Our Year of Maybe
Liz clutches my arm. “I want to hear everything.”
“She can keep it private if she wants to,” Montana says. “Sophie, I don’t need the details, but I’m really happy for you.”
“After school?” I ask Liz, and she grins.
When it’s time for the assembly, we paint Gs on one cheek and Os on the other, tie green ribbons in our hair. My piece is part of our repertoire now. We dance it first, starting out with the hand claps, alternating between the old and the new, the vintage and the modern.
At the end, we rip the ribbons from our hair and stomp on them, and the crowd roars.
After the assembly, Principal Martinez gives us the rest of the day off. Montana asks us to hang back for a quick dance team meeting, during which she mentions a couple changes in our practice schedule now that it’s basketball season. By the time we’re done, everyone’s cleared out of the gym.
Everyone except Peter.
He’s standing near the locker room entrance, waiting for me. I grin even bigger when I see him because his hair is all messy, like he’s been raking his hands through it. The light catches his bracelet, the one that matches mine.
My teammates retreat to the locker room, leaving Peter and me alone with the janitor, cleaning up the bleachers where people left scraps of paper and chip bags and silver and green confetti.
“Hi,” I say when I get close to him. I am suddenly so, so nervous. Saturday night plays through my mind in flashes: skin against skin, the determined desperation in his eyes. It almost makes me blush now.
His smile is sheepish. “You guys were great. As always,” he adds, though it’s only the second time he’s seen us.
“Thanks.”
I expect him to reach for my hand, pull me in for a kiss. I let mine drop to my sides as though indicating to him that he can grab one at any time. But he seems as nervous as I am. Maybe he’s not ready for public displays of affection quite yet. That’s okay—we can learn that together.
I shouldn’t be so anxious about touching him, so I inch closer. I reach my arms around his neck, which feels sort of awkward, like he wasn’t expecting it and isn’t sure how to make his body fit into mine. Then, as we hug, I brush my lips against his cheek, the corner of his mouth.
“This . . . is all really new to me,” I say.
He nods.
“We can take this as slow as you want. Well. I guess it’s already gone kind of fast. . . .” I trail off, laughing a little. Peter blushes. God, I love it when he does that. “But we don’t have to tell our parents right away. I mean, I can’t imagine they’d be anything but happy for us, but . . .”

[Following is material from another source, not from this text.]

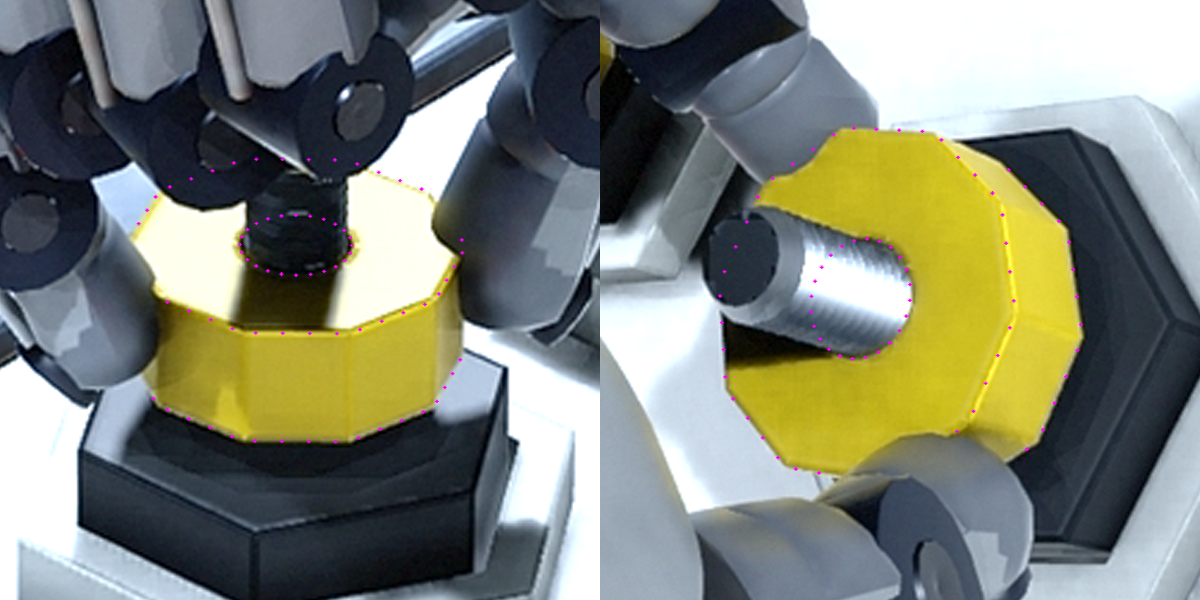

He blinks at me a few times, like I am a piece of classic literature he is trying to interpret. A song he is trying to memorize. I have always admired Peter’s passions. He’s always had so many of them, and I wanted so badly to be one of them. Aren’t I now? What we did Saturday night—what was that if not passion?
“Sophie,” he says quietly, unable to meet my eyes n
ow. “I—there are some things I need to say.”
My sunshine smile slips right off my face. Slowly I back up, as though Peter is a wild, unpredictable animal. No. There’s no way. Not after all these years, not after I finally got what I wanted.
“Say them, then.” My voice is not my voice. It’s chalky and shallow and belongs to someone whose heart is about to be broken.
But he can’t. He glances between the floor and the banners of sports awards that hang from the ceiling, but not at me.
“Is everything okay? With the kidney?” I’m grasping here. There’s something wrong with me that for a split second I hope that’s what this is. That it’s health-related, not heart-related.
The kidney. As though, even after all these months, it doesn’t wholly belong to either of us.
“Yeah,” he says quickly. “Yeah, I’m fine. The kidney . . . It’s fine. This . . . It’s obviously complicated. Especially after what happened on Saturday. I just—it kills me to say this, Soph, but we can’t be together. Not the way you want to be. And I’m so, so sorry. I wish it could be different. I wish—”
We can’t be together.
Except that’s not it, not quite. It’s that he can’t be with me.
“You do?” I interrupt. “You really wish it could be different? We had a chance to make it different on Saturday night. We made it different. So don’t apologize to me when you’re the one, yet again, getting exactly what you want.”
His face is pinched. Uncomfortable. He doesn’t have control over this conversation.